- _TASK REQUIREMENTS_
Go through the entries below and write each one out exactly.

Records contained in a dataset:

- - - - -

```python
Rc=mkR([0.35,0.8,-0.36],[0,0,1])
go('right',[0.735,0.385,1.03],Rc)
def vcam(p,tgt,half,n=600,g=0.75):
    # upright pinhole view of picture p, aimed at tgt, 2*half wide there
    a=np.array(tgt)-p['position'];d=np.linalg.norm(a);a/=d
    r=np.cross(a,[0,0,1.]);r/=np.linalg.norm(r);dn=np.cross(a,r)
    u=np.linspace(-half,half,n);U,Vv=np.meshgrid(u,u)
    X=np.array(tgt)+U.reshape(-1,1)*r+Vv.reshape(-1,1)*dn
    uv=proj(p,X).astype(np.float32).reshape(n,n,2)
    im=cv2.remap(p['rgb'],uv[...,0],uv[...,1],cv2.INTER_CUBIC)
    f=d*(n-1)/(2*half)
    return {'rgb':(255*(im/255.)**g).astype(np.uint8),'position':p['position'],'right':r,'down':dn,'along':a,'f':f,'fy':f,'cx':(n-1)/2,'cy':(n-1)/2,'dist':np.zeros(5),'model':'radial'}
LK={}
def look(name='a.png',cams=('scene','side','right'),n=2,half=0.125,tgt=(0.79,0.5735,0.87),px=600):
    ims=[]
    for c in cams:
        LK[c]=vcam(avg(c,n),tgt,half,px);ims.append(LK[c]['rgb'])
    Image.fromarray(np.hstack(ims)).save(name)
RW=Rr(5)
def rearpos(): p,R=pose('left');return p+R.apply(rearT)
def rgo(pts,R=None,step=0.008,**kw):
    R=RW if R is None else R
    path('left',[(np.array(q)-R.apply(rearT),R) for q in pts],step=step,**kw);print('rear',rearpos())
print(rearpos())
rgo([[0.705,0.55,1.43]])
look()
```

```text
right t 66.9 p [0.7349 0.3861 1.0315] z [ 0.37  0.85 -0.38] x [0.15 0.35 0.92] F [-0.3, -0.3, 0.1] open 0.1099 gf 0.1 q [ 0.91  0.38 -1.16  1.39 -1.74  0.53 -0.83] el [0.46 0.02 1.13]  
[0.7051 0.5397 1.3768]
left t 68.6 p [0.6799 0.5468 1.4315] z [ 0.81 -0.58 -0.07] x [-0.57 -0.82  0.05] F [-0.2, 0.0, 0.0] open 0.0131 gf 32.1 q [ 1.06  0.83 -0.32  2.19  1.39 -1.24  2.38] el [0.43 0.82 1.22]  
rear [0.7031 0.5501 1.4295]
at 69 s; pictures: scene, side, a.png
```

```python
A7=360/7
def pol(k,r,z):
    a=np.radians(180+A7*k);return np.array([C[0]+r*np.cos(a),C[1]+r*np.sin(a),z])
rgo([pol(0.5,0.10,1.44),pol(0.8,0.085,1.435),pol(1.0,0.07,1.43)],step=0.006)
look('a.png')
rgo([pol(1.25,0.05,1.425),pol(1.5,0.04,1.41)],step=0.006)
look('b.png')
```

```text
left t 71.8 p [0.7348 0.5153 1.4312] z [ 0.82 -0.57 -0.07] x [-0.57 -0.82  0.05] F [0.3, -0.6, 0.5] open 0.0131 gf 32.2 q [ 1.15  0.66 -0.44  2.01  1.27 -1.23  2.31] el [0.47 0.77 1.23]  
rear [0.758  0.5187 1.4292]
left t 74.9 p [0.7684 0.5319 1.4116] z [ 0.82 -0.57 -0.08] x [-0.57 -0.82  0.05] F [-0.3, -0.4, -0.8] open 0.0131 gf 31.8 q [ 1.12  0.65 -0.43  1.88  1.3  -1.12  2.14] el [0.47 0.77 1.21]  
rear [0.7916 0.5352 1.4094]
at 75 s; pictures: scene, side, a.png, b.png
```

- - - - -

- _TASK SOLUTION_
```python
Rc=mkR([0.35,0.8,-0.36],[0,0,1])
go('right',[0.735,0.385,1.03],Rc)
def vcam(p,tgt,half,n=600,g=0.75):
    # upright pinhole view of picture p, aimed at tgt, 2*half wide there
    a=np.array(tgt)-p['position'];d=np.linalg.norm(a);a/=d
    r=np.cross(a,[0,0,1.]);r/=np.linalg.norm(r);dn=np.cross(a,r)
    u=np.linspace(-half,half,n);U,Vv=np.meshgrid(u,u)
    X=np.array(tgt)+U.reshape(-1,1)*r+Vv.reshape(-1,1)*dn
    uv=proj(p,X).astype(np.float32).reshape(n,n,2)
    im=cv2.remap(p['rgb'],uv[...,0],uv[...,1],cv2.INTER_CUBIC)
    f=d*(n-1)/(2*half)
    return {'rgb':(255*(im/255.)**g).astype(np.uint8),'position':p['position'],'right':r,'down':dn,'along':a,'f':f,'fy':f,'cx':(n-1)/2,'cy':(n-1)/2,'dist':np.zeros(5),'model':'radial'}
LK={}
def look(name='a.png',cams=('scene','side','right'),n=2,half=0.125,tgt=(0.79,0.5735,0.87),px=600):
    ims=[]
    for c in cams:
        LK[c]=vcam(avg(c,n),tgt,half,px);ims.append(LK[c]['rgb'])
    Image.fromarray(np.hstack(ims)).save(name)
RW=Rr(5)
def rearpos(): p,R=pose('left');return p+R.apply(rearT)
def rgo(pts,R=None,step=0.008,**kw):
    R=RW if R is None else R
    path('left',[(np.array(q)-R.apply(rearT),R) for q in pts],step=step,**kw);print('rear',rearpos())
print(rearpos())
rgo([[0.705,0.55,1.43]])
look()
```

```text
right t 66.9 p [0.7349 0.3861 1.0315] z [ 0.37  0.85 -0.38] x [0.15 0.35 0.92] F [-0.3, -0.3, 0.1] open 0.1099 gf 0.1 q [ 0.91  0.38 -1.16  1.39 -1.74  0.53 -0.83] el [0.46 0.02 1.13]  
[0.7051 0.5397 1.3768]
left t 68.6 p [0.6799 0.5468 1.4315] z [ 0.81 -0.58 -0.07] x [-0.57 -0.82  0.05] F [-0.2, 0.0, 0.0] open 0.0131 gf 32.1 q [ 1.06  0.83 -0.32  2.19  1.39 -1.24  2.38] el [0.43 0.82 1.22]  
rear [0.7031 0.5501 1.4295]
at 69 s; pictures: scene, side, a.png
```

```python
A7=360/7
def pol(k,r,z):
    a=np.radians(180+A7*k);return np.array([C[0]+r*np.cos(a),C[1]+r*np.sin(a),z])
rgo([pol(0.5,0.10,1.44),pol(0.8,0.085,1.435),pol(1.0,0.07,1.43)],step=0.006)
look('a.png')
rgo([pol(1.25,0.05,1.425),pol(1.5,0.04,1.41)],step=0.006)
look('b.png')
```

```text
left t 71.8 p [0.7348 0.5153 1.4312] z [ 0.82 -0.57 -0.07] x [-0.57 -0.82  0.05] F [0.3, -0.6, 0.5] open 0.0131 gf 32.2 q [ 1.15  0.66 -0.44  2.01  1.27 -1.23  2.31] el [0.47 0.77 1.23]  
rear [0.758  0.5187 1.4292]
left t 74.9 p [0.7684 0.5319 1.4116] z [ 0.82 -0.57 -0.08] x [-0.57 -0.82  0.05] F [-0.3, -0.4, -0.8] open 0.0131 gf 31.8 q [ 1.12  0.65 -0.43  1.88  1.3  -1.12  2.14] el [0.47 0.77 1.21]  
rear [0.7916 0.5352 1.4094]
at 75 s; pictures: scene, side, a.png, b.png
```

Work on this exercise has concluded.